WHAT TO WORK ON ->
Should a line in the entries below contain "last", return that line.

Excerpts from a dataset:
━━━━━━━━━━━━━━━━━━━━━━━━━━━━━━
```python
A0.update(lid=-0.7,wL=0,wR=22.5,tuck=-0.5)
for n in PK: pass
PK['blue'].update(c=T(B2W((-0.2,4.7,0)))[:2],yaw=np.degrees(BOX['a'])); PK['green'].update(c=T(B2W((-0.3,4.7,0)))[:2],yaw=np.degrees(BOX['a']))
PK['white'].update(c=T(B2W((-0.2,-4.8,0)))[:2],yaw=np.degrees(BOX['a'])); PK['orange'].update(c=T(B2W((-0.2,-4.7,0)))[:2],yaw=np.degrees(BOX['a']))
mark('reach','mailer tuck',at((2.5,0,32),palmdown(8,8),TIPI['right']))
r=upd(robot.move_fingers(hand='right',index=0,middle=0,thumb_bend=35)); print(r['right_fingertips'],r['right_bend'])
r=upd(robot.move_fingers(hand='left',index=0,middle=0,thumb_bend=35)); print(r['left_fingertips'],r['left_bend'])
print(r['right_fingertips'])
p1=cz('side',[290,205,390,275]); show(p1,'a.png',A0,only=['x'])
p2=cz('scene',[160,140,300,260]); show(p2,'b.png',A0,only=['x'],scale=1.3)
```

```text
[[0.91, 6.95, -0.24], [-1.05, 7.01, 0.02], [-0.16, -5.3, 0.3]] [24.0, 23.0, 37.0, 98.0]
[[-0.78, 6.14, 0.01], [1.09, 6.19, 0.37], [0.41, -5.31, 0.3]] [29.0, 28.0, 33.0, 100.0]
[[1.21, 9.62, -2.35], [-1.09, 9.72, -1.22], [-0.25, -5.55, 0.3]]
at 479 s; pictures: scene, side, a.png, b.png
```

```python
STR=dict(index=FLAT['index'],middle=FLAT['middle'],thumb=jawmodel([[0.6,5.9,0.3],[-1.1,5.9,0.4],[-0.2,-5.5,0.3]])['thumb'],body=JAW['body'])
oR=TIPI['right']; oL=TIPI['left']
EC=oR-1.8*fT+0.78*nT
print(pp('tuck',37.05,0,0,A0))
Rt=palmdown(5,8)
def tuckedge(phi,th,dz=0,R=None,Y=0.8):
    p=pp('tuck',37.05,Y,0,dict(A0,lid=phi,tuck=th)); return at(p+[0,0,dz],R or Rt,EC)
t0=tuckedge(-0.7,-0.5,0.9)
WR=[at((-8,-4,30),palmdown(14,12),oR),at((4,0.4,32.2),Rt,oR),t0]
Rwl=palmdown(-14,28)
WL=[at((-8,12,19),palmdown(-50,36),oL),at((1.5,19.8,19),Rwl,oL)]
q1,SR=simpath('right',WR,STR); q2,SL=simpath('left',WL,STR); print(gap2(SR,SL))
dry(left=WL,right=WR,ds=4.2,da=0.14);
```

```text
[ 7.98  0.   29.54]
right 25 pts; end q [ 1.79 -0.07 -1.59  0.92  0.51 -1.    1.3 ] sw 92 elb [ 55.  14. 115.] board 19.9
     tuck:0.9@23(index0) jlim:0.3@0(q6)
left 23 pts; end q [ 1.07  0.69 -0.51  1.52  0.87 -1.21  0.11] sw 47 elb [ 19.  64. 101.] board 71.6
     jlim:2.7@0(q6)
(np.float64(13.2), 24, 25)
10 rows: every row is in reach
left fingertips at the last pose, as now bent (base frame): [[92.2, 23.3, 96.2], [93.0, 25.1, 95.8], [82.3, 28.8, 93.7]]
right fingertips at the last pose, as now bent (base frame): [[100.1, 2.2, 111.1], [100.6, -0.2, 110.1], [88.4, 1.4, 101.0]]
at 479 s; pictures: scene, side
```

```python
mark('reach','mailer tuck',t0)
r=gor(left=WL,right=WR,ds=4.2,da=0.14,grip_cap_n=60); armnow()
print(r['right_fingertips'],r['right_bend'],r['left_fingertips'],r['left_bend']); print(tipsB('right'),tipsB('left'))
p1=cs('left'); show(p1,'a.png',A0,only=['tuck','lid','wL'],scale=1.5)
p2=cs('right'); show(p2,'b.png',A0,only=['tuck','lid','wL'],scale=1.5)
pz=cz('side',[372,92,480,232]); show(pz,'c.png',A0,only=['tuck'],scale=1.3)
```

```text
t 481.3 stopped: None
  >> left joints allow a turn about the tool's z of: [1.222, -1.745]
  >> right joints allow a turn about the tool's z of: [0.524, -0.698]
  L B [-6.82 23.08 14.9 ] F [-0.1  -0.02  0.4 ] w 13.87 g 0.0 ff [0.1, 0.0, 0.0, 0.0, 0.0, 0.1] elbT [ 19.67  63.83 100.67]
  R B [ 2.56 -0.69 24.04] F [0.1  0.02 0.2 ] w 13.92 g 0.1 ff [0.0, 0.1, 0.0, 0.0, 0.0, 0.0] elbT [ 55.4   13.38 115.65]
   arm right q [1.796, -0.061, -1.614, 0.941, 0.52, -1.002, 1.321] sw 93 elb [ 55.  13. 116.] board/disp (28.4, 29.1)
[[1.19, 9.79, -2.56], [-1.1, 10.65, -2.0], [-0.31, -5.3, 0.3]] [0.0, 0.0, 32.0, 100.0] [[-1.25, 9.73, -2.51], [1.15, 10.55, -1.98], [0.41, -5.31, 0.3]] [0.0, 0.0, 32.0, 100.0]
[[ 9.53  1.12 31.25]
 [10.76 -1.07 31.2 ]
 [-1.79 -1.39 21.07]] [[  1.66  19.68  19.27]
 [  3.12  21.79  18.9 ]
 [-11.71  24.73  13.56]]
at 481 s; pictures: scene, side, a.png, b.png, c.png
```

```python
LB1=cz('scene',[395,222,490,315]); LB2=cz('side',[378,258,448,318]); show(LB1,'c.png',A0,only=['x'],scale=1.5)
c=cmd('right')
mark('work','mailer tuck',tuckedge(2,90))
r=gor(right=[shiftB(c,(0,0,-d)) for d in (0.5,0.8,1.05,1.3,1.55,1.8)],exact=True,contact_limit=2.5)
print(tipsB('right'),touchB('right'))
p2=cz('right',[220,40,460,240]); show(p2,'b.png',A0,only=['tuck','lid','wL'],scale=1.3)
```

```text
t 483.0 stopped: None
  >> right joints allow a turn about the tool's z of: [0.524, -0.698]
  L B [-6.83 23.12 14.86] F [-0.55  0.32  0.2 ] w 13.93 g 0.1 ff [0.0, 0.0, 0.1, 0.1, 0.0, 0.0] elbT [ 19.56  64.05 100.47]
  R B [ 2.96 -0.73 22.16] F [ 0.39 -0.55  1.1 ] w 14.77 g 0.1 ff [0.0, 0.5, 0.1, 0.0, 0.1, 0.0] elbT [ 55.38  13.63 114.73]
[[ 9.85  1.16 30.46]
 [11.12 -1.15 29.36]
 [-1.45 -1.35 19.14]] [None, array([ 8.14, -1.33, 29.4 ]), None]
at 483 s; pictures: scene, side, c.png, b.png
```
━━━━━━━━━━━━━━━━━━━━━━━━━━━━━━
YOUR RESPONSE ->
left fingertips at the last pose, as now bent (base frame): [[92.2, 23.3, 96.2], [93.0, 25.1, 95.8], [82.3, 28.8, 93.7]]
right fingertips at the last pose, as now bent (base frame): [[100.1, 2.2, 111.1], [100.6, -0.2, 110.1], [88.4, 1.4, 101.0]]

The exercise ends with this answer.